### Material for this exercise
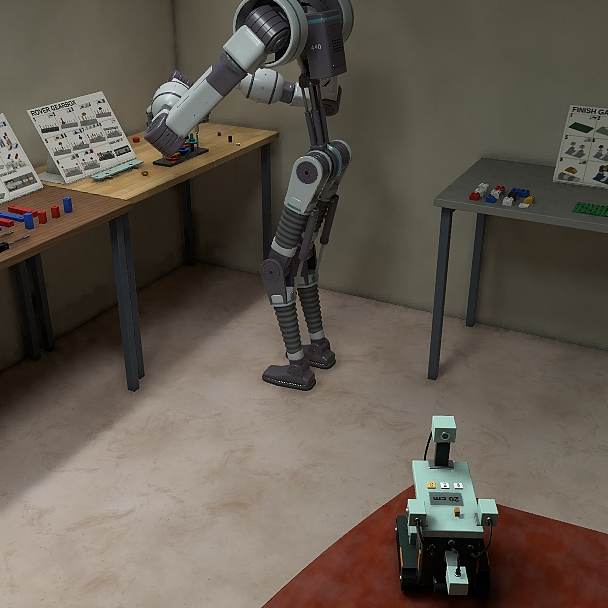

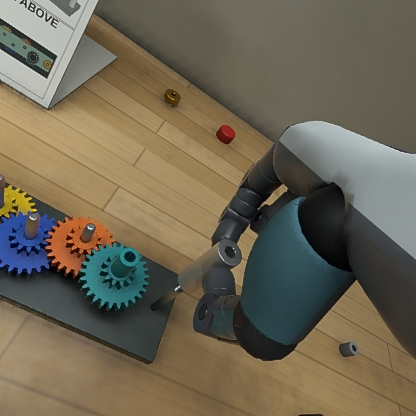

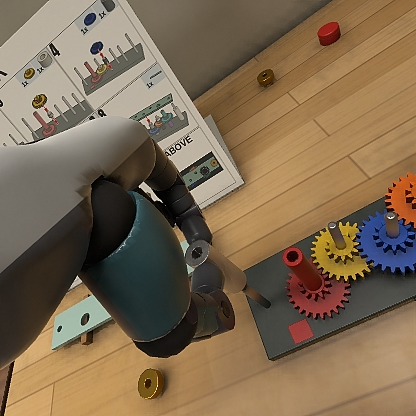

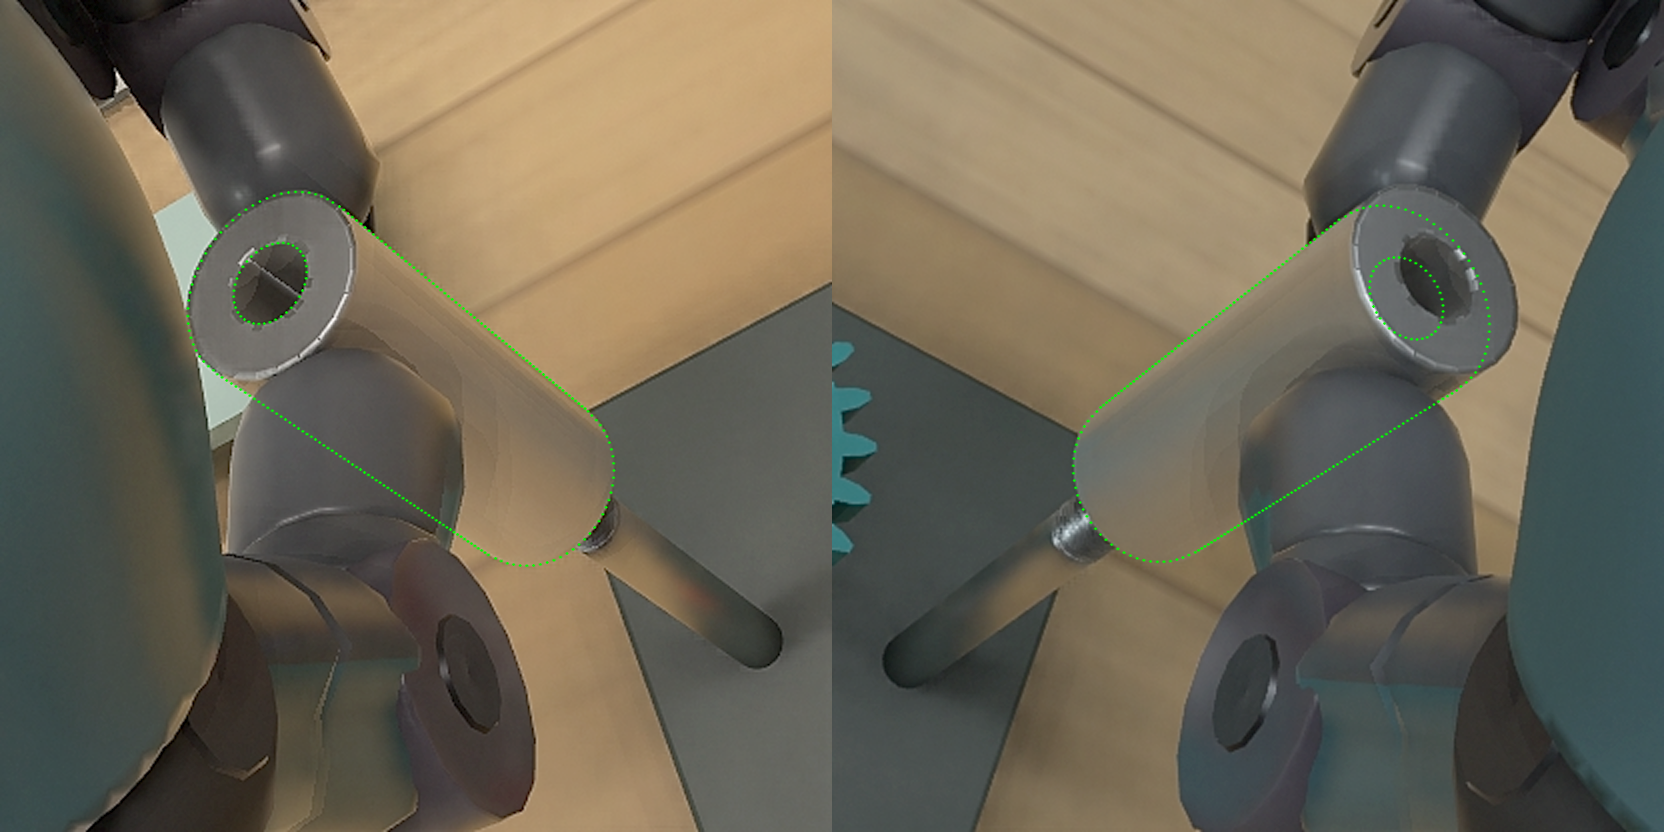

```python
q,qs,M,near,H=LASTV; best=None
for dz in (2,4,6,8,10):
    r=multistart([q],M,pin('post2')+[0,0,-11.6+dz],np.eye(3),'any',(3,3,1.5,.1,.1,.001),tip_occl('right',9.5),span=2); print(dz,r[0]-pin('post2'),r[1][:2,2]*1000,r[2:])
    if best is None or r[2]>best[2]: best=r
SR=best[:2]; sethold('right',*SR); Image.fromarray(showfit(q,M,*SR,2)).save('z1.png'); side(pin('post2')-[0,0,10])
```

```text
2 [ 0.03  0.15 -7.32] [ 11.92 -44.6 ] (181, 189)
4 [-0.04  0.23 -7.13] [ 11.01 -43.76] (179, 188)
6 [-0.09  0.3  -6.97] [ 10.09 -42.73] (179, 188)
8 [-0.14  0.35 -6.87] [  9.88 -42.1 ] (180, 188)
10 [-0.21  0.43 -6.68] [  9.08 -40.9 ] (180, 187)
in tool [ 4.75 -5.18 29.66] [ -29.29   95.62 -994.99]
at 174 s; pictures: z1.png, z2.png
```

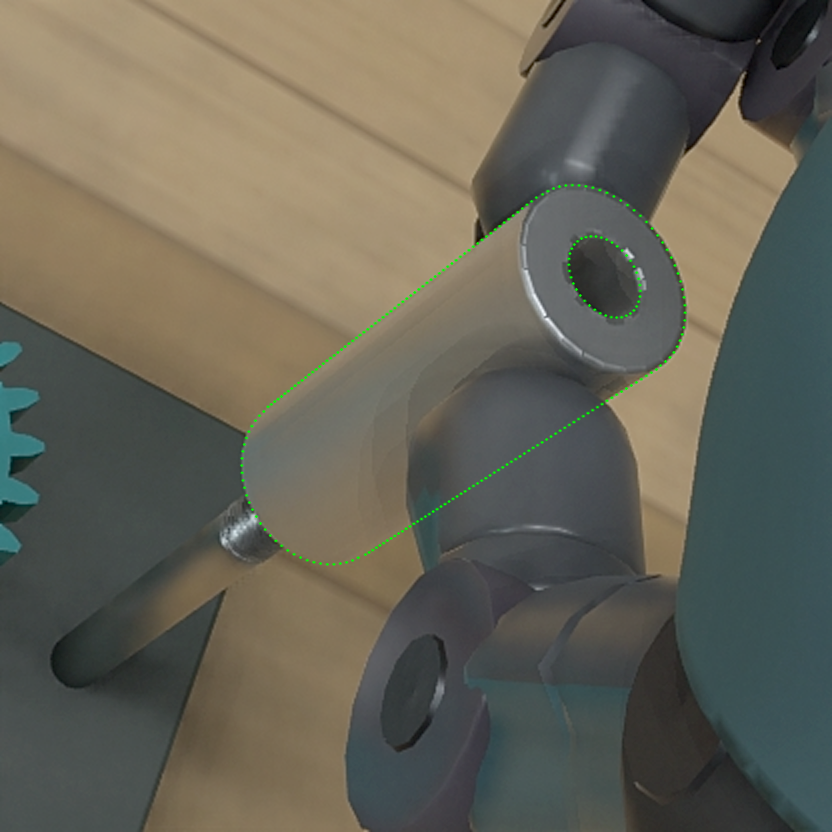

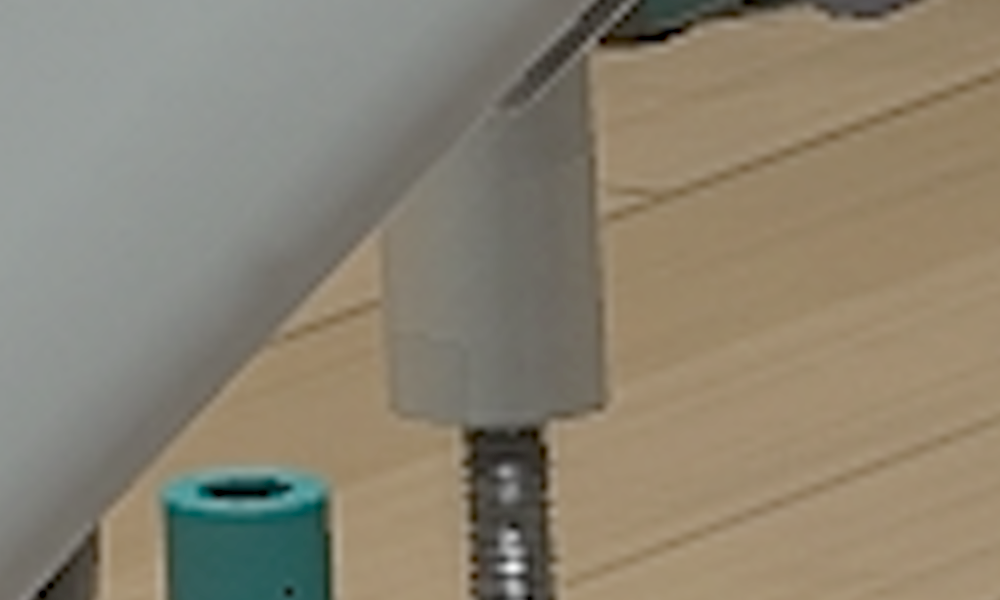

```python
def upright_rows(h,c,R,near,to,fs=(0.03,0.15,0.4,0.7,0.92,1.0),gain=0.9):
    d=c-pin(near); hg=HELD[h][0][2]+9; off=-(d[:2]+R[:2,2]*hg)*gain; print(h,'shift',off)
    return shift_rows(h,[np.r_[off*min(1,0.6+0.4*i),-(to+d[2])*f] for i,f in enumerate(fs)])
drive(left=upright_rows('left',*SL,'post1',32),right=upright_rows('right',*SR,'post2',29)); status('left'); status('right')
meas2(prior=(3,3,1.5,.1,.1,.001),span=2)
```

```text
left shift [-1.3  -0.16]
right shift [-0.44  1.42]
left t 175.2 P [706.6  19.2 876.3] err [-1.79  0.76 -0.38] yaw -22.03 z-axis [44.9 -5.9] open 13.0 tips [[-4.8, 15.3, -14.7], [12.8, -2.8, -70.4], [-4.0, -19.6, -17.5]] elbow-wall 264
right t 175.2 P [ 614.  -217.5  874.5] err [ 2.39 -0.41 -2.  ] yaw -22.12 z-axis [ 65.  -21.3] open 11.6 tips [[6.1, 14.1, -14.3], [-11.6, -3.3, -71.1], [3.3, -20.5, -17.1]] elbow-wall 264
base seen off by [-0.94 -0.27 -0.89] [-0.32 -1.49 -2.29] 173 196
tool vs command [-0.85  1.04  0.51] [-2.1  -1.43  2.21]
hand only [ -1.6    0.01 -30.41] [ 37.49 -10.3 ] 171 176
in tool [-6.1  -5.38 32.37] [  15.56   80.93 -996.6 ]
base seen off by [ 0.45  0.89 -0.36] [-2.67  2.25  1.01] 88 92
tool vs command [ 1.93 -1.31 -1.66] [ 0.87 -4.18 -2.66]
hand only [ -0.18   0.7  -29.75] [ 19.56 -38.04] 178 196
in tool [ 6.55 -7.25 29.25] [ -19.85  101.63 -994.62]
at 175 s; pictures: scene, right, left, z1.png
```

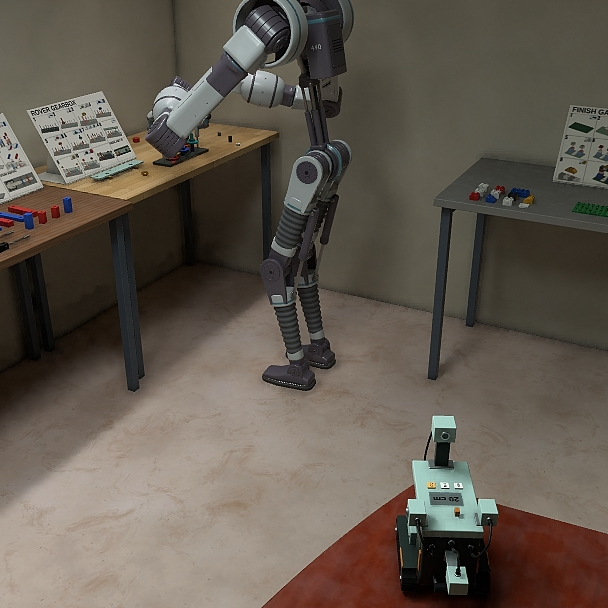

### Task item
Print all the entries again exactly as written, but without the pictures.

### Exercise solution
```python
q,qs,M,near,H=LASTV; best=None
for dz in (2,4,6,8,10):
    r=multistart([q],M,pin('post2')+[0,0,-11.6+dz],np.eye(3),'any',(3,3,1.5,.1,.1,.001),tip_occl('right',9.5),span=2); print(dz,r[0]-pin('post2'),r[1][:2,2]*1000,r[2:])
    if best is None or r[2]>best[2]: best=r
SR=best[:2]; sethold('right',*SR); Image.fromarray(showfit(q,M,*SR,2)).save('z1.png'); side(pin('post2')-[0,0,10])
```

```text
2 [ 0.03  0.15 -7.32] [ 11.92 -44.6 ] (181, 189)
4 [-0.04  0.23 -7.13] [ 11.01 -43.76] (179, 188)
6 [-0.09  0.3  -6.97] [ 10.09 -42.73] (179, 188)
8 [-0.14  0.35 -6.87] [  9.88 -42.1 ] (180, 188)
10 [-0.21  0.43 -6.68] [  9.08 -40.9 ] (180, 187)
in tool [ 4.75 -5.18 29.66] [ -29.29   95.62 -994.99]
at 174 s; pictures: z1.png, z2.png
```



```python
def upright_rows(h,c,R,near,to,fs=(0.03,0.15,0.4,0.7,0.92,1.0),gain=0.9):
    d=c-pin(near); hg=HELD[h][0][2]+9; off=-(d[:2]+R[:2,2]*hg)*gain; print(h,'shift',off)
    return shift_rows(h,[np.r_[off*min(1,0.6+0.4*i),-(to+d[2])*f] for i,f in enumerate(fs)])
drive(left=upright_rows('left',*SL,'post1',32),right=upright_rows('right',*SR,'post2',29)); status('left'); status('right')
meas2(prior=(3,3,1.5,.1,.1,.001),span=2)
```

```text
left shift [-1.3  -0.16]
right shift [-0.44  1.42]
left t 175.2 P [706.6  19.2 876.3] err [-1.79  0.76 -0.38] yaw -22.03 z-axis [44.9 -5.9] open 13.0 tips [[-4.8, 15.3, -14.7], [12.8, -2.8, -70.4], [-4.0, -19.6, -17.5]] elbow-wall 264
right t 175.2 P [ 614.  -217.5  874.5] err [ 2.39 -0.41 -2.  ] yaw -22.12 z-axis [ 65.  -21.3] open 11.6 tips [[6.1, 14.1, -14.3], [-11.6, -3.3, -71.1], [3.3, -20.5, -17.1]] elbow-wall 264
base seen off by [-0.94 -0.27 -0.89] [-0.32 -1.49 -2.29] 173 196
tool vs command [-0.85  1.04  0.51] [-2.1  -1.43  2.21]
hand only [ -1.6    0.01 -30.41] [ 37.49 -10.3 ] 171 176
in tool [-6.1  -5.38 32.37] [  15.56   80.93 -996.6 ]
base seen off by [ 0.45  0.89 -0.36] [-2.67  2.25  1.01] 88 92
tool vs command [ 1.93 -1.31 -1.66] [ 0.87 -4.18 -2.66]
hand only [ -0.18   0.7  -29.75] [ 19.56 -38.04] 178 196
in tool [ 6.55 -7.25 29.25] [ -19.85  101.63 -994.62]
at 175 s; pictures: scene, right, left, z1.png
```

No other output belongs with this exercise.